Monte Carlo dropout uses multiple forward passes with dropout enabled to estimate model uncertainty. By running the same input multiple times with different dropout masks, you get different predictions. The distribution of these predictions estimates confidence. High variance across runs indicates low confidence; low variance indicates high confidence. This technique enables uncertainty quantification without modifying the model, using the regularization mechanism as an uncertainty estimator.

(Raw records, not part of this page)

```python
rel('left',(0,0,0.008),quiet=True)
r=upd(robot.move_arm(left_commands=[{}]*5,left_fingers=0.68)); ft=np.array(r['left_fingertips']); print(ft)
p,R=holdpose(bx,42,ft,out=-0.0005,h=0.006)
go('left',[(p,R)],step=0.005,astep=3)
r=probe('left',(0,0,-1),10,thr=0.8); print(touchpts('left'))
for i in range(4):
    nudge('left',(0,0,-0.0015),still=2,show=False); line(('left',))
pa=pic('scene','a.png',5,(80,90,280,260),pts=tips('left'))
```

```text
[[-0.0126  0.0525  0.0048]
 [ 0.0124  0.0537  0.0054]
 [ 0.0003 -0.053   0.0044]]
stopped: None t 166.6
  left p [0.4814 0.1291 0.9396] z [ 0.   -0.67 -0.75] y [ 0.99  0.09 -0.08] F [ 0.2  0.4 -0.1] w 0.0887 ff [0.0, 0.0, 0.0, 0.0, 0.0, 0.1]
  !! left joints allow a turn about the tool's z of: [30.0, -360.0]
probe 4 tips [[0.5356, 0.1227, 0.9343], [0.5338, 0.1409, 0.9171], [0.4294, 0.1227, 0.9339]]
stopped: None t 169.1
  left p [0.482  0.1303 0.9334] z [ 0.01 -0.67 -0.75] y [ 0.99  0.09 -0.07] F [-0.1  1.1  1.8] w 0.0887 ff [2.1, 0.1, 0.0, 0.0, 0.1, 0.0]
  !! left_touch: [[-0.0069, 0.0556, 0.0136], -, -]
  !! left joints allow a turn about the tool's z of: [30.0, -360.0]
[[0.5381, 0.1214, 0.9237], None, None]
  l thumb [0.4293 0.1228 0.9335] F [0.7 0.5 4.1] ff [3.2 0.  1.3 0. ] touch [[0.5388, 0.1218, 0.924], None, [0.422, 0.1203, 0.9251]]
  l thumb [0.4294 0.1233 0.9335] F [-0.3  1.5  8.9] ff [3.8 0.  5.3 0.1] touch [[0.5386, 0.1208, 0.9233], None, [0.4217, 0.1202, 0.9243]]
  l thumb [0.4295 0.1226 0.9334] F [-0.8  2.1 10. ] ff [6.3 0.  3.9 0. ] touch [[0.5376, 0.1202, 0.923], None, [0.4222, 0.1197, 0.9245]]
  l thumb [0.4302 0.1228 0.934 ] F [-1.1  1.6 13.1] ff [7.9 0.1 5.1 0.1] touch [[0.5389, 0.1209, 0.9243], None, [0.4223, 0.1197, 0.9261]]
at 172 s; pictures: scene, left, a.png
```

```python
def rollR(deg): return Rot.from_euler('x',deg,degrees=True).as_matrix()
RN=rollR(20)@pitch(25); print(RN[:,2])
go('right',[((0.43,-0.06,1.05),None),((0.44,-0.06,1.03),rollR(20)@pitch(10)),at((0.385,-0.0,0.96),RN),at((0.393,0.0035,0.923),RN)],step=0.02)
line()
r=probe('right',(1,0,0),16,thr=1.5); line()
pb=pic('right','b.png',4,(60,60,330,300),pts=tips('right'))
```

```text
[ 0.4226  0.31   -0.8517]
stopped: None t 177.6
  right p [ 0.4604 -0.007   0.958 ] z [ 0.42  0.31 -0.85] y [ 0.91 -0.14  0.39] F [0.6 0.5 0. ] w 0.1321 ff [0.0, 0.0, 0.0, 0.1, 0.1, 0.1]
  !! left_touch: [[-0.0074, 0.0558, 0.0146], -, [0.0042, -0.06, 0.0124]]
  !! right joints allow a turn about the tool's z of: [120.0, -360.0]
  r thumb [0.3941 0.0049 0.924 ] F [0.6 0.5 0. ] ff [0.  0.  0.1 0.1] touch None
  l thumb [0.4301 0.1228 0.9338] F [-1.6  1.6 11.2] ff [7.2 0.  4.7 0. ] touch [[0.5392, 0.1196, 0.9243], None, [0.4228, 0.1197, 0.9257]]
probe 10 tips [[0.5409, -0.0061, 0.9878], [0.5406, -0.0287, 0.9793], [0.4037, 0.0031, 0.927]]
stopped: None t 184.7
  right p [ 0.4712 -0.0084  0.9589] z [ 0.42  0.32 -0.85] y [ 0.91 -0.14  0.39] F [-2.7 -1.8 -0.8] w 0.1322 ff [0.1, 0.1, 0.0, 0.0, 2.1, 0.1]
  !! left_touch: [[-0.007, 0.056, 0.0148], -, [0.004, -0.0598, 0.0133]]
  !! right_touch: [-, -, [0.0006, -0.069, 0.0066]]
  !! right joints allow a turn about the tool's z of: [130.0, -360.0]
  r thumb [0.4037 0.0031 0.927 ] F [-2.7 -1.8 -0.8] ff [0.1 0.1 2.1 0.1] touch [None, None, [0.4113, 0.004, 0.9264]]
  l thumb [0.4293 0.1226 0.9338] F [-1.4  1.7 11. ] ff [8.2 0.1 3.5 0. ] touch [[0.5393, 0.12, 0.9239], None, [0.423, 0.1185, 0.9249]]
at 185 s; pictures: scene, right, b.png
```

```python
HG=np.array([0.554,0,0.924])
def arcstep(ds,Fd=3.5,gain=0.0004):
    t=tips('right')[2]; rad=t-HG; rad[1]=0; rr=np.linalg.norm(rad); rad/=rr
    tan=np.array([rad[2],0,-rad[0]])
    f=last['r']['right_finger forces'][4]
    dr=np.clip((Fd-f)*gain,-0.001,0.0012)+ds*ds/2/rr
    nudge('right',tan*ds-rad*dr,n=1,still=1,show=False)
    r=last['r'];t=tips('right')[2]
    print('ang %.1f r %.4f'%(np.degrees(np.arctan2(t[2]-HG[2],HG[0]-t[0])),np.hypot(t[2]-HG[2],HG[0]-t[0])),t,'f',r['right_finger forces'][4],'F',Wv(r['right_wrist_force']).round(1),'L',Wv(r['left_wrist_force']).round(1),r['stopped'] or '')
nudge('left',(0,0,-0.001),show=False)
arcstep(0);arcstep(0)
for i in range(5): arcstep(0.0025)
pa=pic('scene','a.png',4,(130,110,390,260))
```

Applications of uncertainty quantification include active learning (querying unlabeled examples where the model is most uncertain), out-of-distribution detection (rejecting samples where uncertainty is anomalously high), and calibration (relating reported confidence to actual accuracy). Dropout-based uncertainty is approximate (not true Bayesian posteriors) but computationally efficient and often effective in practice.

Comparing dropout to other uncertainty methods (ensemble, temperature scaling, Laplace approximation, full Bayesian) reveals trade-offs. Dropout is cheap and easy to implement; full Bayesian is theoretically correct but computationally expensive. Ensembles are effective but require multiple models. Practitioners should choose uncertainty methods based on computational budget and accuracy requirements, not religious adherence to any single approach.